Risk of bias assessment

Two authors (J.W.H. and G.E.L.) independently assessed the risk of bias using the Cochrane Risk of Bias tool for RCTs (RoB 2.0), which includes five domains: (1) Randomization process; (2) Deviation from intended intervention; (3) Missing outcome data; (4) Measurement of the outcomes; (5) Selection of the reported result. Disagreements were resolved through consensus, or if unresolved, through discussion with a third reviewer (J.H.W.).

Data synthesis and analysis

All statistical analyses were conducted using RevMan 5.4, Microsoft Excel, and R version 4.2.3. Data from the extracted studies were synthesized using a random effects model. For this synthesis, the mean difference (MD) and standard deviation (SD) of both the intervention and control groups post-intervention or follow-up observation were used to pool the standardized mean difference (SMD) with a 95% CI⁷⁸. The follow-up periods were categorized into three durations for analysis: 3 months or less (Short term), more than 3 months and 6 months or less (Medium term), and more than 6 months (Long term). The heterogeneity between studies was assessed using the Cochran Q and I² tests. A p-value of less than 0.1 indicates heterogeneity. The I² value ranges denote levels of heterogeneity as follows: 0–40% is low, 30–60% is moderate, 50–90% is substantial, and 75% or more is considered considerable. Publication bias was expressed through a funnel plot, and if the Egger test result p < 0.05, it was considered as publication bias.

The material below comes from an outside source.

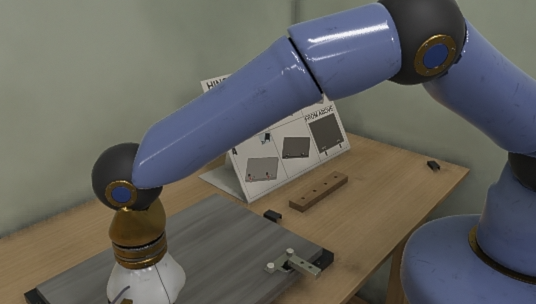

In subgroup analysis, the control group classifications from the included studies were consistently applied. In terms of adherence, synthesizing data was unfeasible due to the lack of standardized reporting and the fact that most RCTs only reported the number of participants who completed the sessions. Consequently, the completion rate of the intervention was calculated by dividing the number of participants who completed all prescribed intervention sessions by the number of participants assigned to the intervention group. This completion rate was synthesized based on the meta-analysis method using Excel by Neyeloff et al.⁷⁹. Subgroup analysis also involved categorizing cases into those with above or below pooled completion rate.

Further, meta-regression analysis using R was undertaken to investigate variables influencing the effect size and heterogeneity in insomnia severity. The moderator variables included the number of participants, average age of participants, the proportion of female participants, presence of comorbidities, classification of the control group, number of intervention sessions, duration of the intervention, baseline severity of insomnia, and the intervention completion rate.